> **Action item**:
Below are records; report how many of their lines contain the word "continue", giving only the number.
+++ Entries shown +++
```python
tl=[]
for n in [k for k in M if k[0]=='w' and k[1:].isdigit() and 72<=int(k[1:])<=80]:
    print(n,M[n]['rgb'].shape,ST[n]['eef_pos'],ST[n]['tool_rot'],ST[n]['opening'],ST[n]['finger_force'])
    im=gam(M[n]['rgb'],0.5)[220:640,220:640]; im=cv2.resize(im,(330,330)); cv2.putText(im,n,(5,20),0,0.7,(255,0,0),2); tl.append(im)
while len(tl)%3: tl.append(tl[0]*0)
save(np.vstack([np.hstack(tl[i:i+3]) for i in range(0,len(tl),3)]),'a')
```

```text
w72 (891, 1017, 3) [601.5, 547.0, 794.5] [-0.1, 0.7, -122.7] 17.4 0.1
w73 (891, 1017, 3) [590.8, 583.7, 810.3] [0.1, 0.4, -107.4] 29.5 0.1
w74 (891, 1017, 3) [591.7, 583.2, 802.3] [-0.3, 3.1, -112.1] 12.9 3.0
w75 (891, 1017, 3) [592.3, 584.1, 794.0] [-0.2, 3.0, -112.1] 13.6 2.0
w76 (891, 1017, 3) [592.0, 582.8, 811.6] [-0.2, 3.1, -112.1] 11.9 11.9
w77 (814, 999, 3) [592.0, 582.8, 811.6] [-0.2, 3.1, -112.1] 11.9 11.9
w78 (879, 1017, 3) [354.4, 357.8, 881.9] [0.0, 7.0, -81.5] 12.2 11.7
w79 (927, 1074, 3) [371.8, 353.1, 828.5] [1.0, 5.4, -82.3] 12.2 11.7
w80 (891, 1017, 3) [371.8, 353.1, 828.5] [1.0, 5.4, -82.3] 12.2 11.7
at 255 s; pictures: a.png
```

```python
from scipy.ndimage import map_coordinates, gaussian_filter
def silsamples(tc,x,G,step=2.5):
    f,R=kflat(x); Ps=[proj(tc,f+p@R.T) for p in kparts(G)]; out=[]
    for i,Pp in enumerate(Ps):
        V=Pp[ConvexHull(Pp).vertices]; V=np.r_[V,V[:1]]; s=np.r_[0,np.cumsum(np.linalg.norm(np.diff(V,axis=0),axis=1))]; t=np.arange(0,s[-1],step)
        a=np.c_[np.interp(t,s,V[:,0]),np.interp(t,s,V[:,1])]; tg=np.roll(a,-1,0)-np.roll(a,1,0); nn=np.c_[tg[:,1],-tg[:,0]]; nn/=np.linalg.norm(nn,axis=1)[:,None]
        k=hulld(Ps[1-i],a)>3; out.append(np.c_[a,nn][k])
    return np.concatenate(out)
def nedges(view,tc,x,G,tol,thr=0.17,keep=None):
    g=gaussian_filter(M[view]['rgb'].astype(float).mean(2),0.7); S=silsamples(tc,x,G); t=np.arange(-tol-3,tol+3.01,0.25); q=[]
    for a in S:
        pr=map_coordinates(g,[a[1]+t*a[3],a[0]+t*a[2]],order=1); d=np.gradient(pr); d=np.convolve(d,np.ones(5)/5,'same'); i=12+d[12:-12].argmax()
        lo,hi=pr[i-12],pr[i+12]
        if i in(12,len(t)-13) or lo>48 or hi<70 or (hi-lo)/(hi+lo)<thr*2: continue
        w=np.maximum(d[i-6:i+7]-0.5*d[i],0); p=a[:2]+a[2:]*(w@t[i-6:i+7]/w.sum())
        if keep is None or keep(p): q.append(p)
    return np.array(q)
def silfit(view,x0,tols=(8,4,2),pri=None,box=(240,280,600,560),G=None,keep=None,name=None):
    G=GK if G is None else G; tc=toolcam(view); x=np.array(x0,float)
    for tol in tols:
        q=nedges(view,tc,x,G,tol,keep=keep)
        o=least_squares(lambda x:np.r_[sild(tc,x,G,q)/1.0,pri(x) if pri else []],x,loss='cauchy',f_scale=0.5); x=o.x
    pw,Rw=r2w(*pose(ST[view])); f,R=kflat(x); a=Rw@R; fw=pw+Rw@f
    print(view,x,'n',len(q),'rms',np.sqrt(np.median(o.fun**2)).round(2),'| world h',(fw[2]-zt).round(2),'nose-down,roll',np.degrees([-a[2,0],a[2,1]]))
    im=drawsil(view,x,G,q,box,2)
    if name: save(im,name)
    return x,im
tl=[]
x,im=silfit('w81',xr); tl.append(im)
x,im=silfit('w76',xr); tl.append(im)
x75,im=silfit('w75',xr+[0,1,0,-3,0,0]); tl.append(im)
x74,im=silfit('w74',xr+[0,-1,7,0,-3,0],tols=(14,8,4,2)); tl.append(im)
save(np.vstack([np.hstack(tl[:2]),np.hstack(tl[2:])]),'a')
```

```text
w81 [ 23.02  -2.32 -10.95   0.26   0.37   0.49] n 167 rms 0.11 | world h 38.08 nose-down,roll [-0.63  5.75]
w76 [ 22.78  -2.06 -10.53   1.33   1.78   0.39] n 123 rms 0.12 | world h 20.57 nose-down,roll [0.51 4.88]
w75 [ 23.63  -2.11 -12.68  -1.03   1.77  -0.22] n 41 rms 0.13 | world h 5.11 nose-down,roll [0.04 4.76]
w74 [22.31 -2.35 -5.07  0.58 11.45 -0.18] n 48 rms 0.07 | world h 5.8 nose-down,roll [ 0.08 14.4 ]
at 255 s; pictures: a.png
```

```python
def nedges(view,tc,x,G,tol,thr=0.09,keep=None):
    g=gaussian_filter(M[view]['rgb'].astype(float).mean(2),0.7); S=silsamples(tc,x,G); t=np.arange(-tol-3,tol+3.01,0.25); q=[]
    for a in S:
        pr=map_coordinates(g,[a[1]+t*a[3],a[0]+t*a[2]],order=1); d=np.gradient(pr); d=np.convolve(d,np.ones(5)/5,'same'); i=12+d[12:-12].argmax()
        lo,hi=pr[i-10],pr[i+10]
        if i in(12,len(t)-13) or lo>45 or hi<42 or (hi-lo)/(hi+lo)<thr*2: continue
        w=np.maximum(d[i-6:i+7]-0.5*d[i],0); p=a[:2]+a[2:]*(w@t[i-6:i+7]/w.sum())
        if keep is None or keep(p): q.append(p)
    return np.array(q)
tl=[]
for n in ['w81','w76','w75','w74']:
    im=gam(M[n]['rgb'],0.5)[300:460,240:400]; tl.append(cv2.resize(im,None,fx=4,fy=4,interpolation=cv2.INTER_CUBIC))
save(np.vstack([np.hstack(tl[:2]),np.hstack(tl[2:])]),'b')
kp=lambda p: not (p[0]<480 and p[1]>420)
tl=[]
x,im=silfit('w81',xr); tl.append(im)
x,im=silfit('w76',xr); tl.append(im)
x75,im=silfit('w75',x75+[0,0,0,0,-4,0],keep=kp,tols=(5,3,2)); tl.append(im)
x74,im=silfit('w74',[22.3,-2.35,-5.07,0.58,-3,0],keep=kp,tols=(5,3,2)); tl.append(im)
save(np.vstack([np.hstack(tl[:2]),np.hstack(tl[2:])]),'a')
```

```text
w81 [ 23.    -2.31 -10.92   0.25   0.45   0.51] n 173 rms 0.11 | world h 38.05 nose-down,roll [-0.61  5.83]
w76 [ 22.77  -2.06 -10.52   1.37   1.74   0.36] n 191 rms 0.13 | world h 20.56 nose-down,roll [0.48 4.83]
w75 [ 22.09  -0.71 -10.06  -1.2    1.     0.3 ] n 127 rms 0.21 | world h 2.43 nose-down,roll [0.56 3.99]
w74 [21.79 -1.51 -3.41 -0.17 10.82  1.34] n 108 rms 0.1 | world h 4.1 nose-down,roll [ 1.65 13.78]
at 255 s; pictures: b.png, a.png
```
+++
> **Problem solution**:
2